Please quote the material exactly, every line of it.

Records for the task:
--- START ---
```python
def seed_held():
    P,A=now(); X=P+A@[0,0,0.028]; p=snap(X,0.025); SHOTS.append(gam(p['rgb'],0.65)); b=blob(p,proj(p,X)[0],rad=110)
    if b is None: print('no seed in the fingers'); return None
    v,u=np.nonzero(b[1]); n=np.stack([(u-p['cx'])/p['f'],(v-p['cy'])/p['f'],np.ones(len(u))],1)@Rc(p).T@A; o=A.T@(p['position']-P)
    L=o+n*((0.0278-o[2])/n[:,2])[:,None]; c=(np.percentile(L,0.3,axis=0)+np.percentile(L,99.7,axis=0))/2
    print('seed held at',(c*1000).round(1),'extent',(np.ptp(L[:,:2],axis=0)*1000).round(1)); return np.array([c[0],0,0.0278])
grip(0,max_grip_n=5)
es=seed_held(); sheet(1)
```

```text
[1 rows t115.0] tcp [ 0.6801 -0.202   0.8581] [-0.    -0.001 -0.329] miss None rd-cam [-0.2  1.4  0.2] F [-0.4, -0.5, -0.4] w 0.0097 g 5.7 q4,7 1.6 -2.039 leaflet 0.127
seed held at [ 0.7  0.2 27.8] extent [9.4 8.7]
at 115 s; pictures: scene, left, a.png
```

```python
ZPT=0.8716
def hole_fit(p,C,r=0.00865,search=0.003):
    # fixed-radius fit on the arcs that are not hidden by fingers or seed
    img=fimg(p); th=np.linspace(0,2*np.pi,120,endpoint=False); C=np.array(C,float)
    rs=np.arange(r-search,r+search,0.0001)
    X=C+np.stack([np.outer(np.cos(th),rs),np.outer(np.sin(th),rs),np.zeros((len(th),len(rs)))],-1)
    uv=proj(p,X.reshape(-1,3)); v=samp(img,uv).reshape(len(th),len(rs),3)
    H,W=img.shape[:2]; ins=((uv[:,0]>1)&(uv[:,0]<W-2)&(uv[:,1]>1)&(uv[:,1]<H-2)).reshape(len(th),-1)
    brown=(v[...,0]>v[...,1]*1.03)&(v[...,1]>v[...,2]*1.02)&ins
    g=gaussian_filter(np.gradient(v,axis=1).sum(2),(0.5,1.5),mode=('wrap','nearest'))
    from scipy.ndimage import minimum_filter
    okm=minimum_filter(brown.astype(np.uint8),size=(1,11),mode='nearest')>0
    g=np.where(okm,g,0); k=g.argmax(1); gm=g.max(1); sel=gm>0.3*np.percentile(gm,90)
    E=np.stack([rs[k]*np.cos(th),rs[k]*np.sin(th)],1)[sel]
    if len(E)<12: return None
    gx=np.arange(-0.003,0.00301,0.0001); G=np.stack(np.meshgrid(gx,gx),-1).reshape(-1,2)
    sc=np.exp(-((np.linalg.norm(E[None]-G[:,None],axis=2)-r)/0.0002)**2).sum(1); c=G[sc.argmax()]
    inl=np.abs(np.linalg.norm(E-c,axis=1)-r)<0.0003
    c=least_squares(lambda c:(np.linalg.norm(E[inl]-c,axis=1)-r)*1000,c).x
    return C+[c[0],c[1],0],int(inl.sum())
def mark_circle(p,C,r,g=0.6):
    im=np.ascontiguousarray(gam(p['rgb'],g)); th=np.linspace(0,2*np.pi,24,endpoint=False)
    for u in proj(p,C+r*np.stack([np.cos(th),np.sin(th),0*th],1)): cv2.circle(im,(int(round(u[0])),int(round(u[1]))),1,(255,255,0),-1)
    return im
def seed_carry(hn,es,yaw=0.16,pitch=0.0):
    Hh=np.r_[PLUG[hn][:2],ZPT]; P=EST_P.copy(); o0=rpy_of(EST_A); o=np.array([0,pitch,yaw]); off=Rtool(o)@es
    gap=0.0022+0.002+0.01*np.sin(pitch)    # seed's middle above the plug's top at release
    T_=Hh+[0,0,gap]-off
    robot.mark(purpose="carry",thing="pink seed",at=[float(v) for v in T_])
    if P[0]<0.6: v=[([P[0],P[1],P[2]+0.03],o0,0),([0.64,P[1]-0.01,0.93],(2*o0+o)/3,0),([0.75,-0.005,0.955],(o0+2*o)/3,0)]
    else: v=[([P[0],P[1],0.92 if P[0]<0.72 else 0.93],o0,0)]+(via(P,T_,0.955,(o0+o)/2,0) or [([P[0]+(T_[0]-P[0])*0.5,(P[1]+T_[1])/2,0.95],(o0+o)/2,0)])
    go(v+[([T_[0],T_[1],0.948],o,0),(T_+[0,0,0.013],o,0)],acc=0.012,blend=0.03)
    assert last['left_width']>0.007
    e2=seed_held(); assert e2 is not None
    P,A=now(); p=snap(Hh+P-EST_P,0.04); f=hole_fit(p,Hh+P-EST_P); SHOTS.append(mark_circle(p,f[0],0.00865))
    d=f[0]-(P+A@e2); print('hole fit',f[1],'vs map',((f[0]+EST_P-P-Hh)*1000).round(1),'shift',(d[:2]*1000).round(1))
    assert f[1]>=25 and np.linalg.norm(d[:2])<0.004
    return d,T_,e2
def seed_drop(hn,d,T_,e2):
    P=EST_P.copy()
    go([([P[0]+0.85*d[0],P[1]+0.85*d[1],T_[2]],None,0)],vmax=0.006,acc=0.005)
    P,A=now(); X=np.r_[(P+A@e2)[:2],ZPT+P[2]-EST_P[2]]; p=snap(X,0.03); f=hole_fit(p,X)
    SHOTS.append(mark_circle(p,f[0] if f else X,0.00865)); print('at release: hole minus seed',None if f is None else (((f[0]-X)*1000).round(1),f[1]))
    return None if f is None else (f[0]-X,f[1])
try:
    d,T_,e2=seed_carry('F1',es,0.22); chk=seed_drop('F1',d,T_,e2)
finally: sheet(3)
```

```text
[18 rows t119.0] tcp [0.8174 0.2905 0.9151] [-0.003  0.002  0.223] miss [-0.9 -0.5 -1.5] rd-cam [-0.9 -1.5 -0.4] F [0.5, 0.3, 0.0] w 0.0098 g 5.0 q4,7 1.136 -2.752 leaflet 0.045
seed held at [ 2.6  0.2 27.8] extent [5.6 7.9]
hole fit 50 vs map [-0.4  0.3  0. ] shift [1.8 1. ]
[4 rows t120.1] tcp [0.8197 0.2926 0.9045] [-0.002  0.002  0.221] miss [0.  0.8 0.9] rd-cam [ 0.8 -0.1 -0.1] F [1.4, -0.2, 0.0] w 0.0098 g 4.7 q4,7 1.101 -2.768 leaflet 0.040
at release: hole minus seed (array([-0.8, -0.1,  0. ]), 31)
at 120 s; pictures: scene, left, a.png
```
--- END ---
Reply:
```python
def seed_held():
    P,A=now(); X=P+A@[0,0,0.028]; p=snap(X,0.025); SHOTS.append(gam(p['rgb'],0.65)); b=blob(p,proj(p,X)[0],rad=110)
    if b is None: print('no seed in the fingers'); return None
    v,u=np.nonzero(b[1]); n=np.stack([(u-p['cx'])/p['f'],(v-p['cy'])/p['f'],np.ones(len(u))],1)@Rc(p).T@A; o=A.T@(p['position']-P)
    L=o+n*((0.0278-o[2])/n[:,2])[:,None]; c=(np.percentile(L,0.3,axis=0)+np.percentile(L,99.7,axis=0))/2
    print('seed held at',(c*1000).round(1),'extent',(np.ptp(L[:,:2],axis=0)*1000).round(1)); return np.array([c[0],0,0.0278])
grip(0,max_grip_n=5)
es=seed_held(); sheet(1)
```

```text
[1 rows t115.0] tcp [ 0.6801 -0.202   0.8581] [-0.    -0.001 -0.329] miss None rd-cam [-0.2  1.4  0.2] F [-0.4, -0.5, -0.4] w 0.0097 g 5.7 q4,7 1.6 -2.039 leaflet 0.127
seed held at [ 0.7  0.2 27.8] extent [9.4 8.7]
at 115 s; pictures: scene, left, a.png
```

```python
ZPT=0.8716
def hole_fit(p,C,r=0.00865,search=0.003):
    # fixed-radius fit on the arcs that are not hidden by fingers or seed
    img=fimg(p); th=np.linspace(0,2*np.pi,120,endpoint=False); C=np.array(C,float)
    rs=np.arange(r-search,r+search,0.0001)
    X=C+np.stack([np.outer(np.cos(th),rs),np.outer(np.sin(th),rs),np.zeros((len(th),len(rs)))],-1)
    uv=proj(p,X.reshape(-1,3)); v=samp(img,uv).reshape(len(th),len(rs),3)
    H,W=img.shape[:2]; ins=((uv[:,0]>1)&(uv[:,0]<W-2)&(uv[:,1]>1)&(uv[:,1]<H-2)).reshape(len(th),-1)
    brown=(v[...,0]>v[...,1]*1.03)&(v[...,1]>v[...,2]*1.02)&ins
    g=gaussian_filter(np.gradient(v,axis=1).sum(2),(0.5,1.5),mode=('wrap','nearest'))
    from scipy.ndimage import minimum_filter
    okm=minimum_filter(brown.astype(np.uint8),size=(1,11),mode='nearest')>0
    g=np.where(okm,g,0); k=g.argmax(1); gm=g.max(1); sel=gm>0.3*np.percentile(gm,90)
    E=np.stack([rs[k]*np.cos(th),rs[k]*np.sin(th)],1)[sel]
    if len(E)<12: return None
    gx=np.arange(-0.003,0.00301,0.0001); G=np.stack(np.meshgrid(gx,gx),-1).reshape(-1,2)
    sc=np.exp(-((np.linalg.norm(E[None]-G[:,None],axis=2)-r)/0.0002)**2).sum(1); c=G[sc.argmax()]
    inl=np.abs(np.linalg.norm(E-c,axis=1)-r)<0.0003
    c=least_squares(lambda c:(np.linalg.norm(E[inl]-c,axis=1)-r)*1000,c).x
    return C+[c[0],c[1],0],int(inl.sum())
def mark_circle(p,C,r,g=0.6):
    im=np.ascontiguousarray(gam(p['rgb'],g)); th=np.linspace(0,2*np.pi,24,endpoint=False)
    for u in proj(p,C+r*np.stack([np.cos(th),np.sin(th),0*th],1)): cv2.circle(im,(int(round(u[0])),int(round(u[1]))),1,(255,255,0),-1)
    return im
def seed_carry(hn,es,yaw=0.16,pitch=0.0):
    Hh=np.r_[PLUG[hn][:2],ZPT]; P=EST_P.copy(); o0=rpy_of(EST_A); o=np.array([0,pitch,yaw]); off=Rtool(o)@es
    gap=0.0022+0.002+0.01*np.sin(pitch)    # seed's middle above the plug's top at release
    T_=Hh+[0,0,gap]-off
    robot.mark(purpose="carry",thing="pink seed",at=[float(v) for v in T_])
    if P[0]<0.6: v=[([P[0],P[1],P[2]+0.03],o0,0),([0.64,P[1]-0.01,0.93],(2*o0+o)/3,0),([0.75,-0.005,0.955],(o0+2*o)/3,0)]
    else: v=[([P[0],P[1],0.92 if P[0]<0.72 else 0.93],o0,0)]+(via(P,T_,0.955,(o0+o)/2,0) or [([P[0]+(T_[0]-P[0])*0.5,(P[1]+T_[1])/2,0.95],(o0+o)/2,0)])
    go(v+[([T_[0],T_[1],0.948],o,0),(T_+[0,0,0.013],o,0)],acc=0.012,blend=0.03)
    assert last['left_width']>0.007
    e2=seed_held(); assert e2 is not None
    P,A=now(); p=snap(Hh+P-EST_P,0.04); f=hole_fit(p,Hh+P-EST_P); SHOTS.append(mark_circle(p,f[0],0.00865))
    d=f[0]-(P+A@e2); print('hole fit',f[1],'vs map',((f[0]+EST_P-P-Hh)*1000).round(1),'shift',(d[:2]*1000).round(1))
    assert f[1]>=25 and np.linalg.norm(d[:2])<0.004
    return d,T_,e2
def seed_drop(hn,d,T_,e2):
    P=EST_P.copy()
    go([([P[0]+0.85*d[0],P[1]+0.85*d[1],T_[2]],None,0)],vmax=0.006,acc=0.005)
    P,A=now(); X=np.r_[(P+A@e2)[:2],ZPT+P[2]-EST_P[2]]; p=snap(X,0.03); f=hole_fit(p,X)
    SHOTS.append(mark_circle(p,f[0] if f else X,0.00865)); print('at release: hole minus seed',None if f is None else (((f[0]-X)*1000).round(1),f[1]))
    return None if f is None else (f[0]-X,f[1])
try:
    d,T_,e2=seed_carry('F1',es,0.22); chk=seed_drop('F1',d,T_,e2)
finally: sheet(3)
```

```text
[18 rows t119.0] tcp [0.8174 0.2905 0.9151] [-0.003  0.002  0.223] miss [-0.9 -0.5 -1.5] rd-cam [-0.9 -1.5 -0.4] F [0.5, 0.3, 0.0] w 0.0098 g 5.0 q4,7 1.136 -2.752 leaflet 0.045
seed held at [ 2.6  0.2 27.8] extent [5.6 7.9]
hole fit 50 vs map [-0.4  0.3  0. ] shift [1.8 1. ]
[4 rows t120.1] tcp [0.8197 0.2926 0.9045] [-0.002  0.002  0.221] miss [0.  0.8 0.9] rd-cam [ 0.8 -0.1 -0.1] F [1.4, -0.2, 0.0] w 0.0098 g 4.7 q4,7 1.101 -2.768 leaflet 0.040
at release: hole minus seed (array([-0.8, -0.1,  0. ]), 31)
at 120 s; pictures: scene, left, a.png
```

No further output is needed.